The solution set of f(x)+2x>0 is (1,3), so we can see that a<0 uses Veda's theorem 1+3=-(b+2) a, 1*3=c a, so that the expression of f(x) is composed of a and x.

In the same way, reuse δ=0 to solve a, note that a should be less than 0 and may be discarded a...

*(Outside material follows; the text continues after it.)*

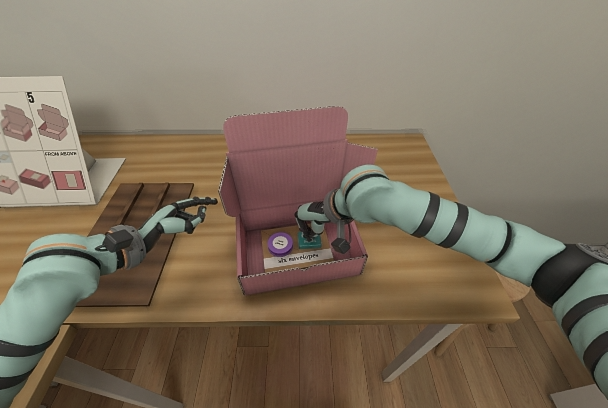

The solution set is (1,3), i.e., 10 sides divided by a and then the unequal sign is reversed.

So a<0

Because the solution set is (1,3) has two ends, and is greater than 0, the opening direction will naturally go downward, and downward of course a 0

Obviously, the opening is downward, otherwise it can't be a value between (1,3), and if the opening is up, then the range of f(x)+2x>0 will be a solution of the type of x<1 or x>3.

1.Let y=ax 2+bx+c(a<0).

So, y+2x=a(x-1)(x-3).

So, y=ax 2-(4a+2)x+3a

Then, f(x)+6a=ax 2-(4a+2)x+9a, discriminant = (4a+2) 2-4a*9a=0, so, a=-1 5 (rounded a=1).

y=-1/5x^2+6/5 *x-3/5

2.The original recipe gets:

y=a[x-(2a+1) 2] 2-(2a+1) 2 a +3a Since a<0, so:

2a+1) 2 a +3a is the maximum.

So the value is greater than 0, and the solution is:

0>x>-2 + root number 3, or x<-2 - root number 3

1) Let f(x)=a(x-1)(x-3)-2x [from the inequality f(x) -2x to (1,3), know a<0;

If a>0, then the set of inequalities f(x)—2x is (- 1) (3,+).

The equation f(x)+6a=0 has two equal real roots.

then =(4a+2) -36a =0

Solution: a=-1 5

So f(x)=-(1 5)x -(6 5)x-3 52) If the maximum value of f(x) is positive, the condition starts with **?